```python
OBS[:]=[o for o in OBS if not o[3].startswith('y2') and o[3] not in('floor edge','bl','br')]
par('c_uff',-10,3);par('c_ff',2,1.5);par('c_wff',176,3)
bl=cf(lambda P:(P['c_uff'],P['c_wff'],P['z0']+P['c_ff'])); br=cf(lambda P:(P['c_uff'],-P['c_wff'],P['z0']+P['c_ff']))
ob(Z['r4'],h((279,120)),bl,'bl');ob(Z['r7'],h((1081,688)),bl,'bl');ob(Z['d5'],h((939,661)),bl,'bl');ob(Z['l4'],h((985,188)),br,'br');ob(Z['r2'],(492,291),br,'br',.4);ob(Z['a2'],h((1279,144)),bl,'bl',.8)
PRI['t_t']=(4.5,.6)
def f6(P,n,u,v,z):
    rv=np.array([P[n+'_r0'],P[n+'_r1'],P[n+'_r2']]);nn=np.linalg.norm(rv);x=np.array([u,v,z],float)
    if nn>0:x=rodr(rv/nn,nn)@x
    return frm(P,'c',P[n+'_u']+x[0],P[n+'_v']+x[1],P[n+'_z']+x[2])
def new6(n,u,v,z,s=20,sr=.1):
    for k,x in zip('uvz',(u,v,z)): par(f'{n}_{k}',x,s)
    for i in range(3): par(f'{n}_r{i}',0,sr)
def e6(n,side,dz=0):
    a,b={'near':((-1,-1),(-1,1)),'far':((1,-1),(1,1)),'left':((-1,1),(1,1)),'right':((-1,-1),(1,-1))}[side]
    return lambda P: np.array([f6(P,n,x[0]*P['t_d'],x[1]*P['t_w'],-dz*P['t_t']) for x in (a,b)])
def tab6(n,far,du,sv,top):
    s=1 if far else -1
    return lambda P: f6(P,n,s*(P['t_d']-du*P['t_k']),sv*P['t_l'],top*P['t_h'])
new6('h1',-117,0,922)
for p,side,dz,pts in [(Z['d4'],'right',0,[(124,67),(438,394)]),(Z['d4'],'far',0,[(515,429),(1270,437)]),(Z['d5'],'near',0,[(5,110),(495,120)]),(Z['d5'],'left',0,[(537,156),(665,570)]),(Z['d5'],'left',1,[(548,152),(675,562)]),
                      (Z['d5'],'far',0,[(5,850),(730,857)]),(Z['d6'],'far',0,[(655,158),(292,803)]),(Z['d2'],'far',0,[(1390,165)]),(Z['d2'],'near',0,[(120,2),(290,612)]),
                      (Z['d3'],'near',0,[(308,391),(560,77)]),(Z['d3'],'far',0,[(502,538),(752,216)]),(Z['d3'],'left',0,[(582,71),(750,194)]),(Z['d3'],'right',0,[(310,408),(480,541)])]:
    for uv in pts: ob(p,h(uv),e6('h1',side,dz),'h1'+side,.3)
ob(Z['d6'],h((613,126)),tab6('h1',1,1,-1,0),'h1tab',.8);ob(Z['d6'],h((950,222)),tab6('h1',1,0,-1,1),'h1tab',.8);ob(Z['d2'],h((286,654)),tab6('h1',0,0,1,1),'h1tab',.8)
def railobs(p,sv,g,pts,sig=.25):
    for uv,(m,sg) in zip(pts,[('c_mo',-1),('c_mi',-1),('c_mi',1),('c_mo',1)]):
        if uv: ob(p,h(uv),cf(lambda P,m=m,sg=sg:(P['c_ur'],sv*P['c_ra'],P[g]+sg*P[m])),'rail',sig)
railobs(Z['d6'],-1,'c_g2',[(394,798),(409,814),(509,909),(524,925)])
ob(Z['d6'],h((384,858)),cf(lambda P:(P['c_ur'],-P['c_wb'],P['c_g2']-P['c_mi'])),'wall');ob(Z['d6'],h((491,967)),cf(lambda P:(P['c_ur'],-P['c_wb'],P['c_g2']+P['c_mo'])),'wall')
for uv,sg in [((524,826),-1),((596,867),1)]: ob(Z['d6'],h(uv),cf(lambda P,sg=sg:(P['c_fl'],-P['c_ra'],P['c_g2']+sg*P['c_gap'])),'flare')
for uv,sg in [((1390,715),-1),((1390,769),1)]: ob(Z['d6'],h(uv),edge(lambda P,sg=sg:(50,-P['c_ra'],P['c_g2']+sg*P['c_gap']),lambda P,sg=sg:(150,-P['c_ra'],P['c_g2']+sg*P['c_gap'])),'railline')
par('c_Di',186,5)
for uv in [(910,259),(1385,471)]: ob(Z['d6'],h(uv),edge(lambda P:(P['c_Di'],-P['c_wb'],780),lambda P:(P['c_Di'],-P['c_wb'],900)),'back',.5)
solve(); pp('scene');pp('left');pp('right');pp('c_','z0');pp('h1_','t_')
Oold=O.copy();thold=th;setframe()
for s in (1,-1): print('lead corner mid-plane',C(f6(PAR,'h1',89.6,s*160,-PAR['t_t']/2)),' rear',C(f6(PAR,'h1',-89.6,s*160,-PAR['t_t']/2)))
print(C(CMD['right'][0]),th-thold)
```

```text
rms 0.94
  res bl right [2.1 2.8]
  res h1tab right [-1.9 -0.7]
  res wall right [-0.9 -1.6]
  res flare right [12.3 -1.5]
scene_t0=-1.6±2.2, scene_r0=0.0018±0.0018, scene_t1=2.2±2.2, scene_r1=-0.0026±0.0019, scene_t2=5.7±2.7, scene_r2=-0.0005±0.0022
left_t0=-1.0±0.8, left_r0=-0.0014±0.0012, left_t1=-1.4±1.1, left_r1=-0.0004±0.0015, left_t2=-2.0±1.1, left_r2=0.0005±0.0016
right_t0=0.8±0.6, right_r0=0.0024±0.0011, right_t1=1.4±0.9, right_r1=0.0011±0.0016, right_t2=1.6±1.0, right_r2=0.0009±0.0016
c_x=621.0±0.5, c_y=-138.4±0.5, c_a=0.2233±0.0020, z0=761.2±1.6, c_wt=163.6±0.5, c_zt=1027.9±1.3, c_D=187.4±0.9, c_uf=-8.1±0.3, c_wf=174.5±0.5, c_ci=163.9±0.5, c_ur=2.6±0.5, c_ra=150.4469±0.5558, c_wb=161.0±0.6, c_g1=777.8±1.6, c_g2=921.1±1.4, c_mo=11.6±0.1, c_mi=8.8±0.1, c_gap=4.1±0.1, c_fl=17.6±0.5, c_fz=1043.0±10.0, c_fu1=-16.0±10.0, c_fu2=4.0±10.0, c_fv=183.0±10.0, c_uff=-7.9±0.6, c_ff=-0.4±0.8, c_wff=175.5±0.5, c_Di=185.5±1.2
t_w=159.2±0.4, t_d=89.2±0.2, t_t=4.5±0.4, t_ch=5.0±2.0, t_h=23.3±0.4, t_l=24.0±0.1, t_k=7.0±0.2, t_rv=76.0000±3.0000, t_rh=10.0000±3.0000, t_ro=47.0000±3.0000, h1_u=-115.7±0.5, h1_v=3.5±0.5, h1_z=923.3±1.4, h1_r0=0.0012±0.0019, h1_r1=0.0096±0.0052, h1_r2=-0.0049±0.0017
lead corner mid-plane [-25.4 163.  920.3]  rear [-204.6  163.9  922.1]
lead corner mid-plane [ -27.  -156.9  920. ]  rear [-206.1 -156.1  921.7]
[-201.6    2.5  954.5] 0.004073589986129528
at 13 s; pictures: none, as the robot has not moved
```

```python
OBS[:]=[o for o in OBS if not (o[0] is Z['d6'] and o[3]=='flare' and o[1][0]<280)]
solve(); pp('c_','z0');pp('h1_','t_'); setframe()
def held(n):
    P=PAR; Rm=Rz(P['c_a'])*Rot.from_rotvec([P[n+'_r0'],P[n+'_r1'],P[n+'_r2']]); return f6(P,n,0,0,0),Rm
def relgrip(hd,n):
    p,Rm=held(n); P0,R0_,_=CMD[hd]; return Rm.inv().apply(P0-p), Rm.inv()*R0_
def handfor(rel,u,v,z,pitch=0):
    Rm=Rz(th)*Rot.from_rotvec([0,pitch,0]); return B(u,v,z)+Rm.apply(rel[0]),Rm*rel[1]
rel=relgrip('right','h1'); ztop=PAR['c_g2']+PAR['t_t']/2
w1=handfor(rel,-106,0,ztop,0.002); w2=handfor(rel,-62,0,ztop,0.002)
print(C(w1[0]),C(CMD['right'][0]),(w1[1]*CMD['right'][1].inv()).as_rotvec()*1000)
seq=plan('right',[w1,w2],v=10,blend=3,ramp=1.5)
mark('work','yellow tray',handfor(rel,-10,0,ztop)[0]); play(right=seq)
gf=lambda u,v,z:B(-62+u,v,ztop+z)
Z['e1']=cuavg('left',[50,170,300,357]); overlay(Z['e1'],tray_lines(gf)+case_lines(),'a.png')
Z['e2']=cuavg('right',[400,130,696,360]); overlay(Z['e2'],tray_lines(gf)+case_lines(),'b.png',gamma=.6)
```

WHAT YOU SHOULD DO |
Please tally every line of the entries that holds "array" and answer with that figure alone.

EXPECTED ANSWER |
2